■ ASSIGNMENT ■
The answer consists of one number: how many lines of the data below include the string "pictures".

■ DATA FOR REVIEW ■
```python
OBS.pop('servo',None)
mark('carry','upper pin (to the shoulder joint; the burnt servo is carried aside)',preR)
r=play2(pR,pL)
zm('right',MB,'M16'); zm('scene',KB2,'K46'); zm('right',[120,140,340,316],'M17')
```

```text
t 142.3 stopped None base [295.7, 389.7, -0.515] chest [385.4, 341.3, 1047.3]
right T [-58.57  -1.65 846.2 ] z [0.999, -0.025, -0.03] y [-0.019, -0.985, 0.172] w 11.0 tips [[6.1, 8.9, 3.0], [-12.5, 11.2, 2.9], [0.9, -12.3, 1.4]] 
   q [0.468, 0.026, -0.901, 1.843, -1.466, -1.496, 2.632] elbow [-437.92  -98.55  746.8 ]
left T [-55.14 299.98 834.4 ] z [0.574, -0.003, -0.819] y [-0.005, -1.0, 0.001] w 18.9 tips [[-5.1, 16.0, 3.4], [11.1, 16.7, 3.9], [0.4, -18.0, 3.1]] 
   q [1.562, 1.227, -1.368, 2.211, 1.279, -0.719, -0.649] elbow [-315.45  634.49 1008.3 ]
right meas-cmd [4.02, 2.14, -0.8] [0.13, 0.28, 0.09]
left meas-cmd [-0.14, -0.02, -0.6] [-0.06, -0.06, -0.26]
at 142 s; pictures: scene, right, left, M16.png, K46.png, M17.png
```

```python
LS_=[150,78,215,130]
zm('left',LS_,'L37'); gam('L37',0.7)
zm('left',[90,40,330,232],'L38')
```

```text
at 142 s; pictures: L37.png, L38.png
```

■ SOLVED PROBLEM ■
2